No caso do crime de tráfico, importa ter em consideração que, na ilicitude pressuposta para o tipo incriminador contido no artigo 21°, n" 1 do Decreto-lei nº 15/93, de 22 de Janeiro, o comportamento do arguido assume alguma relevância tendo em conta a quantidade e natureza da droga transportada, o que depõe contra o arguido.

Por seu turno, a atividade de transporte da droga apresenta sofisticação, o que igualmente depõe contra o arguido.

As exigências de prevenção geral são muito acentuadas, tendo em conta o número de crimes de tráfico que são diariamente cometidos em Portugal e de que o Círculo Judicial de Faro não é exceção. De resto, julgamentos de casos como os dos autos (em que pessoas vão a Marrocos para adquirirem haxixe e que o trazem para Portugal no interior do organismo) são muito frequentes.

As exigências de prevenção especial não se revelam muito acentuadas considerando, desde logo, que o arguido não tem antecedentes criminais. Por outro lado, o arguido está familiarmente inserido e tem hábitos de trabalho. Tudo isto pesa em seu favor.

Não se olvidará ainda que o arguido cometeu o crime quando ainda era muito jovem (tinha 19 anos de idade).

A culpa, analisada sob o ponto de vista da vontade, revela-se intensa, o que depõe contra o arguido

Em face do exposto, julga-se adequado à culpa da arguida e às faladas exigências de prevenção, aplicar-lhe a pena de 4 anos e 3 meses de prisão.

Aqui chegados, uma última questão se impõe analisar e que respeita á aplicação de penas de substituição.

Dispõe o artigo 50°, nº I do Código Penal

"O tribunal suspende a execução da pena de prisão aplicada em medida não superior a 5 anos se, atendendo à personalidade do agente, às condições da sua vida, à sua conduta anterior e posterior ao crime e as circunstâncias deste, concluir que a simples censura do facto e a ameaça da prisão realizam de forma adequada e suficiente as finalidades da punição. "

Temos por certo - o que conduz à desnecessidade de maior fundamentação - que a suspensão da execução de uma pena não superior a 5 anos se impõe ao Tribunal sempre que se verifiquem os demais requisitos exigidos pelo inciso legal que se acaba de reproduzir.
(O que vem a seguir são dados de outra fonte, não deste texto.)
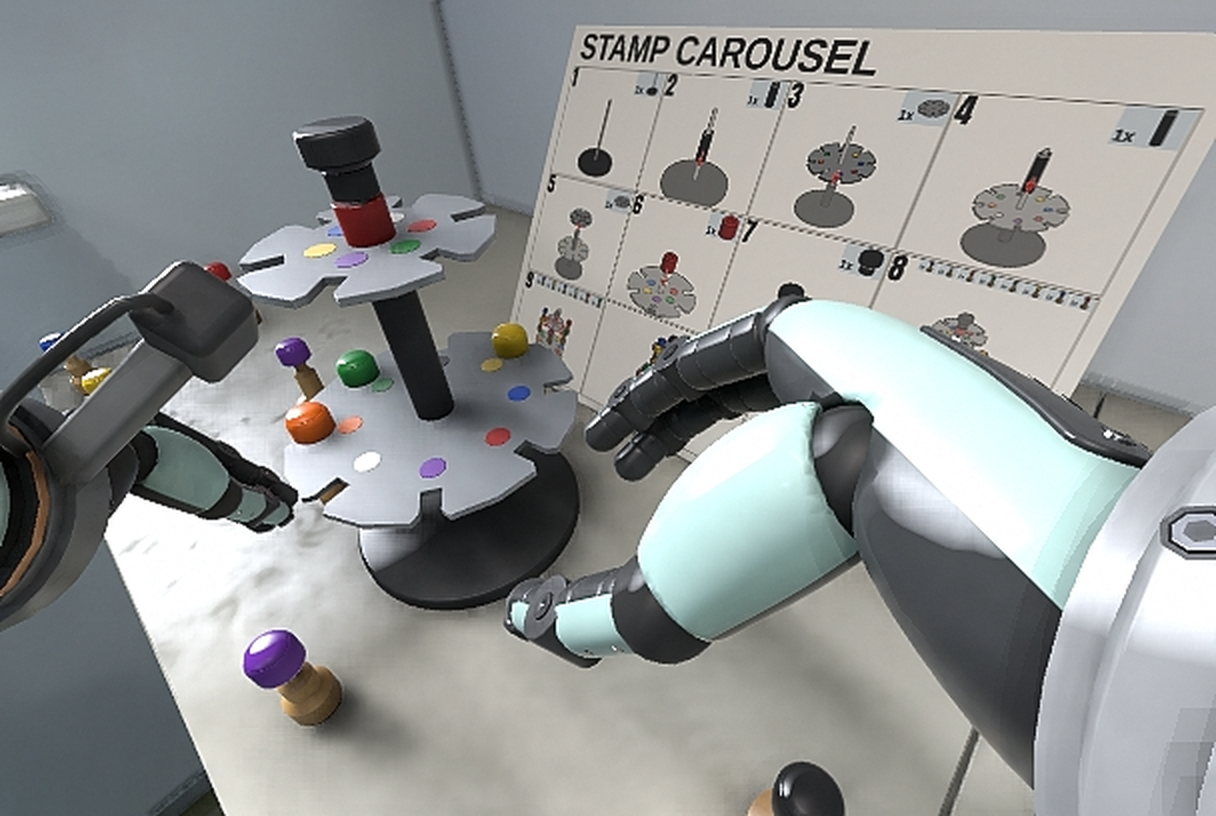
A decisão de suspender a execução da pena de prisão não constitui uma demonstração de benevolência do Tribunal, mas sim o resultado de uma atividade interpretativa da lei e da sua aplicação ao caso concreto (Acórdão do Supremo Tribunal de Justiça, de 16 de Março de 1996, proferido no processo n° 45900/3A, sumariado e citado por M. Gonçalves, ob. cit., página 205).

A pena de prisão em medida não superior a 5 anos (e a ela nos estaremos a referir sempre que, de ora em diante, se fale apenas em pena de prisão) não pode deixar de ser suspensa na sua execução sempre que o Tribunal conclua que a simples censura do facto e a ameaça da prisão realizem de forma adequada e suficiente as finalidades da punição.
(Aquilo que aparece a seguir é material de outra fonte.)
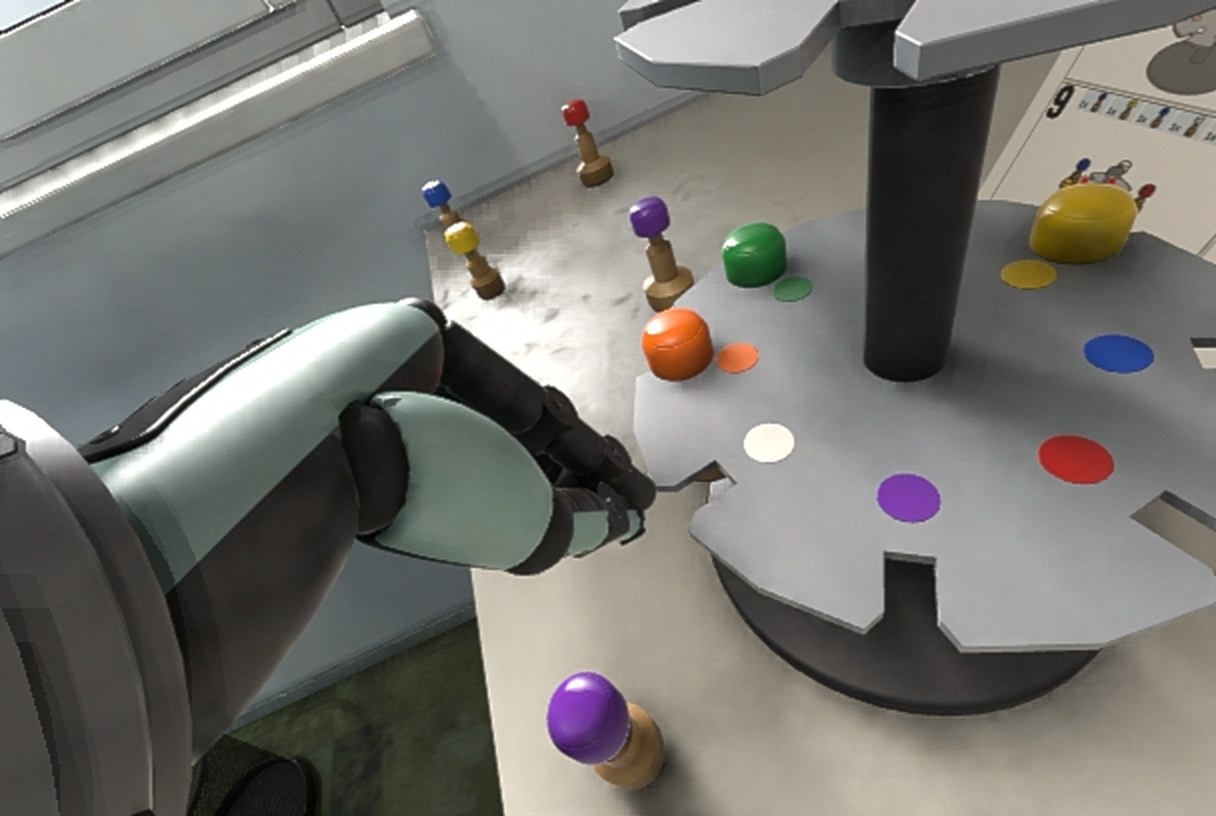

Ora, as penas visam a proteção de bens jurídicos e a reintegração do agente na sociedade (artigo 40°, n° 1 do Código Penal).

Na versão originária do Código Penal (artigo 48°, n° 2), exigia-se também que censura do facto e a ameaça da pena satisfizessem também as necessidades de reprovação, o que implicava a ponderar factos que relevam da prevenção geral (embora "sob a forma de exigências mínimas e irrenunciáveis de defesa do ordenamento jurídico". F. Dias, Direito Penal Português. As consequências Jurídicas do Crime ", Aequitas, 1993, página 344, acórdão do Supremo Tribunal de Justiça, de 21 de Março de 1990, Revista Portuguesa de Ciência Criminal, 1991, 1, página 243, com anotação favorável de A. Rodrigues).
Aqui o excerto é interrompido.